Bron: De Bende van Nijvel en de CIA | Guy Bouten
Rebecq:
Farcy had ook nog een huis in Rebecq-Rognon, in de Chemin Royal nummer 13. Momenteel is het een ruïne overwoekerd door netels, struikgewas en dorre distels. Achter het huis ligt een grasveld van wel vijftig bij honderd meter. Zo'n kilometer van het huis ligt de Chaussée de Bruxelles waar Bendeleden vaak langsreden op weg naar het bos van Houssière aan de overkant. Op de kieslijst van de gemeente Rebecq-Rognon uit die periode komt Jacqueline Leclercq, de schoonzus van Farcy, voor als bewoonster van nummer 13.
Een boer had volgende getuigenis: "Ja. Daar heeft een Fransman gewoond. Maar meestal verbleef er een vrouw met een hond. Een agressief beest. Je bleef beter uit zijn buurt. Veel beweging heb ik er nooit gezien. Onze boerderij ligt in vogelvlucht toch op een afstand van twee kilometer. Ik heb wel eens een helikopter weten landen op het grasveld achter de villa. Ook eens 's nachts. Ik dacht dat het om een noodstop ging. Eigenlijk was dit niet uitzonderlijk want naast het huis ligt een oliepijpleiding van de NAVO en er patrouilleren hier overdag regelmatig militaire helikopters. Tijdens de CCC-aanslagen werden die controles opgevoerd. Maar met die Fransman heb ik nooit contact gehad."

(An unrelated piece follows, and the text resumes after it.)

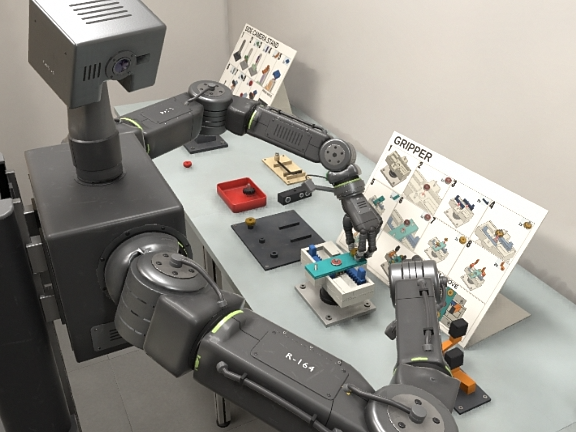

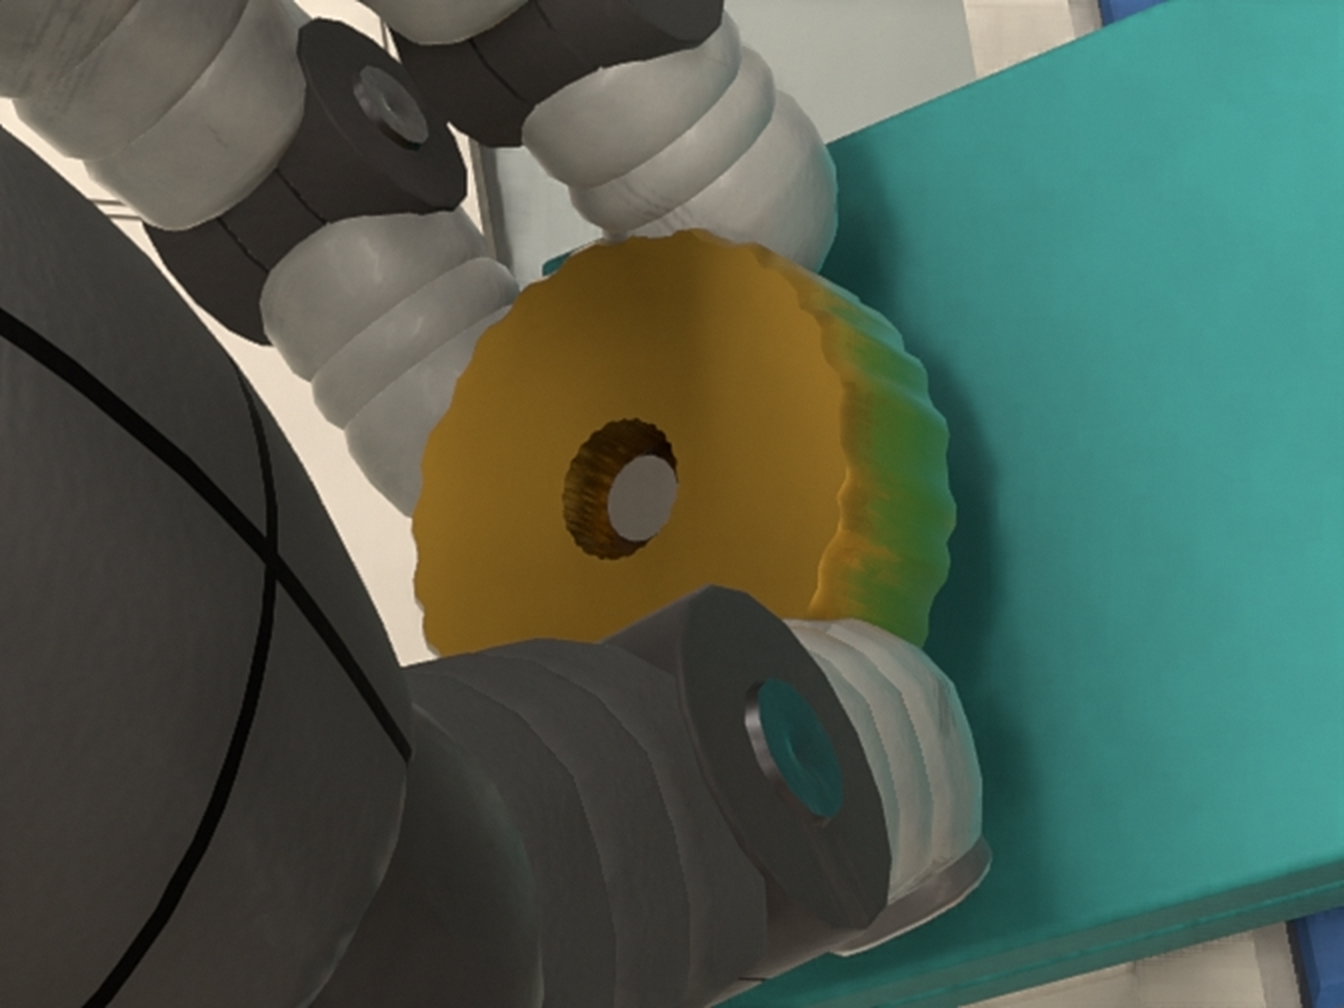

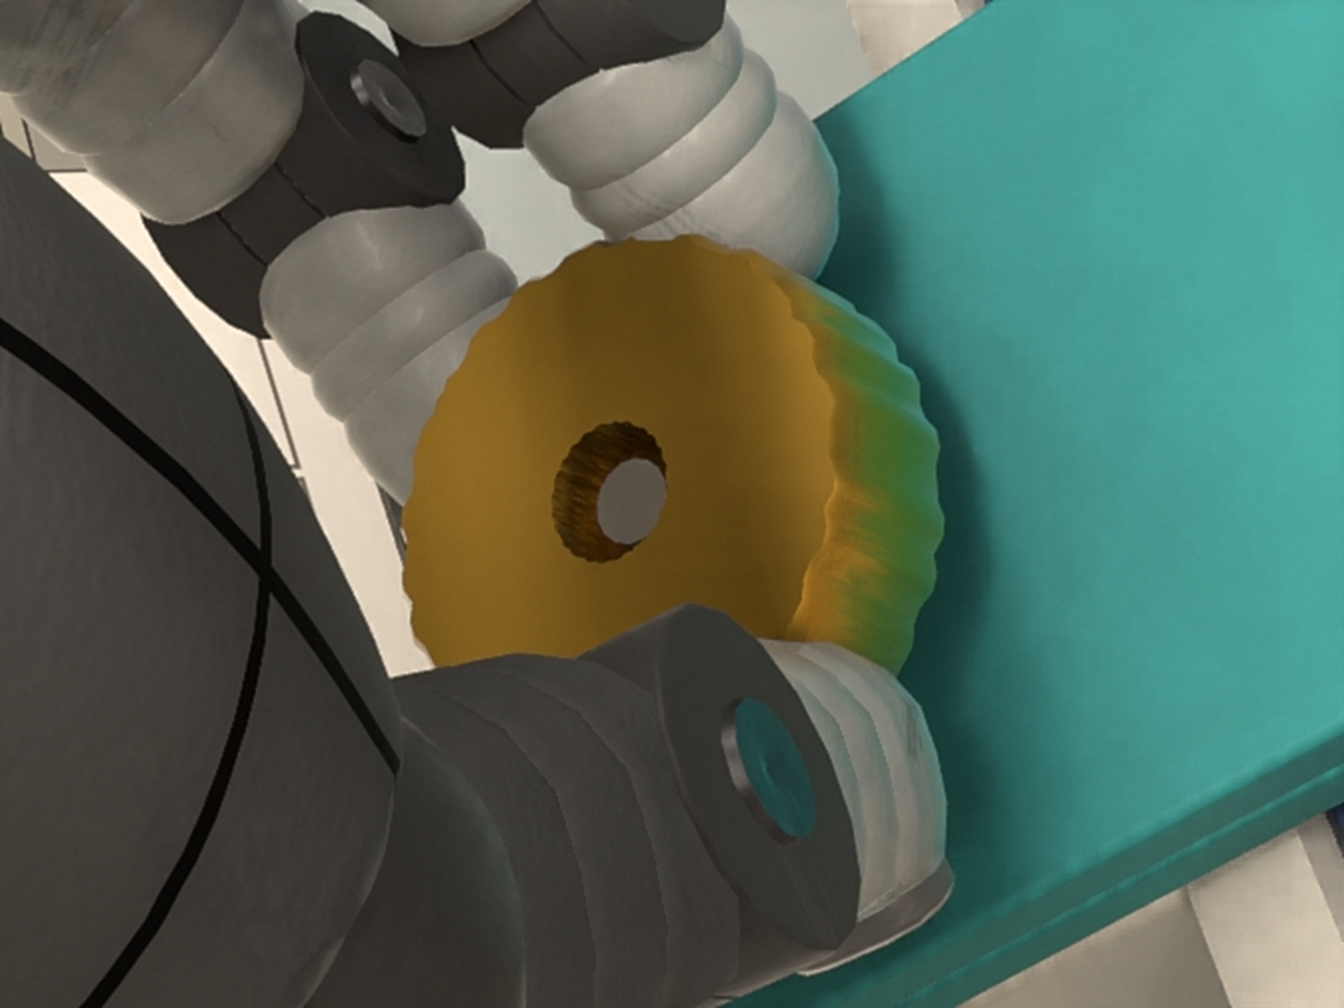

Een inwoner van het een rijhuis aan de Brusselsesteenweg bevestigt de landing van een helikopter. In de jaren '80 woonde hij er zo goed als alleen. Farcy had zijn verblijfplaats goed uitgekozen want vanaf de drukke Brusselsesteenweg was ze nauwelijks zichtbaar en alleen bereikbaar via een steile veldweg. "Het moet in 1979 of 1980 geweest zijn dat Franse gendarmes en leden van de BOB van Soignies de villa daar beneden hebben doorzocht. Ik was toen nog goed te been en ben gaan kijken. Er was niemand thuis. Alleen een grote Duitse schaper."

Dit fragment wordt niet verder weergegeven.